A ‘rights paradigm’ would increase political will to take the difficult steps required by both government and citizens to counter official corruption in important ways. First, deeming corruption a rights violation gives international and domestic laws greater normative weight, heightening their importance in public policy. Rights violations have long been understood as more egregious, and a higher enforcement priority, than torts or even crimes.

Second, acknowledging a universal human right to be free from corruption effectively counters the most oft-heard objection to international anti-corruption initiatives: that corruption is cultural.

Third, it could provide a basis for citizens to bring corruption cases not only in their own countries but in international tribunals that could be established in the future to adjudicate these issues, such as special tribunals that are being set up in various countries to hear and adjudicate cases of corruption.  

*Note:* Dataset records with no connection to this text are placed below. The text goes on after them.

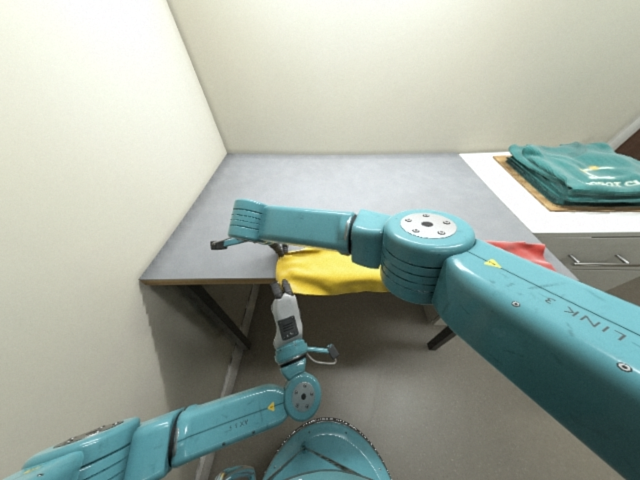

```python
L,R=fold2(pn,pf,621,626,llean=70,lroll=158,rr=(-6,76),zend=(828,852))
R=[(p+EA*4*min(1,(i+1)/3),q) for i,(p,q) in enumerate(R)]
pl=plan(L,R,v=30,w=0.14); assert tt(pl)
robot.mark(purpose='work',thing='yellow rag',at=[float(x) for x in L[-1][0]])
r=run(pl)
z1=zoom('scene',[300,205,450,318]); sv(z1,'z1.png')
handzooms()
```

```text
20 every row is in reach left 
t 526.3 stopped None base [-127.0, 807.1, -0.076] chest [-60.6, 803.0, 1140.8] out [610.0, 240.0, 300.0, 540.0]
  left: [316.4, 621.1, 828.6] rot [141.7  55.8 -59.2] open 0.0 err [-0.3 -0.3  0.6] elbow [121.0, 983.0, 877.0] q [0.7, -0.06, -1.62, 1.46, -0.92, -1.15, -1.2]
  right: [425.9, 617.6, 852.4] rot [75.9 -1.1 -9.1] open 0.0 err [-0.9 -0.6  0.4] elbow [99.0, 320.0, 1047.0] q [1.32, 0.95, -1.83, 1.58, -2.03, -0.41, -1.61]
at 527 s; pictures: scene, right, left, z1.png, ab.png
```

In summary, it is time to re-evaluate the argument that it is more constructive to promote anti-corruption as a means to protect other human rights than to create a stand-alone right. The UDHR establishes a range of human rights, including civil and political rights as well as economic, social, and cultural rights. This inclusive approach was based on the principle of indivisibility — that by combining the different rights, they could be more successfully upheld. It has since become widely recognised that better enforcement of one set of human rights is imperative to protect other rights and freedoms.

A freedom from corruption would have an essential role in upholding and enforcing other human rights. And here we are not talking solely about protections against torture, slavery, trafficking and other basic human rights. In societies where corruption is endemic, it can permeate every dimension of daily life—from obtaining a public education, to seeing a doctor, to obtaining a driver’s license, to starting a business, to paying taxes.

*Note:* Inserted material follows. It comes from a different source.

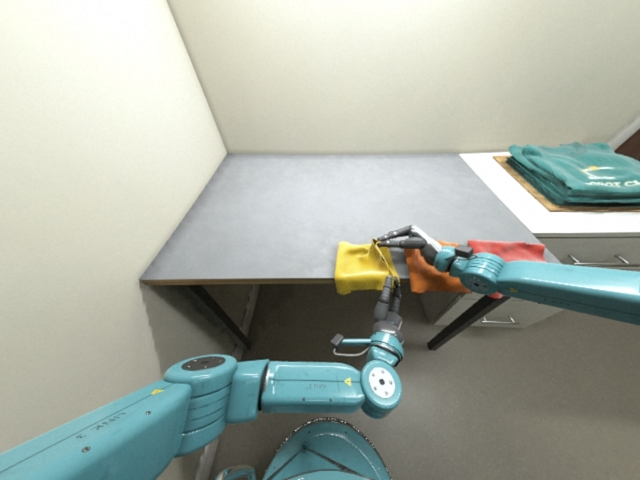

Unless, and until, freedom from official corruption is ensconced as a stand-alone human right, however, the state of governance envisioned in the UDHR, UNCAC and other human rights and anti-corruption conventions will remain elusive.


[1] to be published in summer 2017.

[2] This blog is based on the attached article, “Freedom from Official Corruption as a Human Right”, published by the Brookings Institution in January 2015, which I co-wrote with the U.S. legal scholar Andrew Spalding.

Feature photo: Ugandan anti-corruption sign, ‘Corruption greatly undermines government effectiveness,’ licensed under CC By 2.0.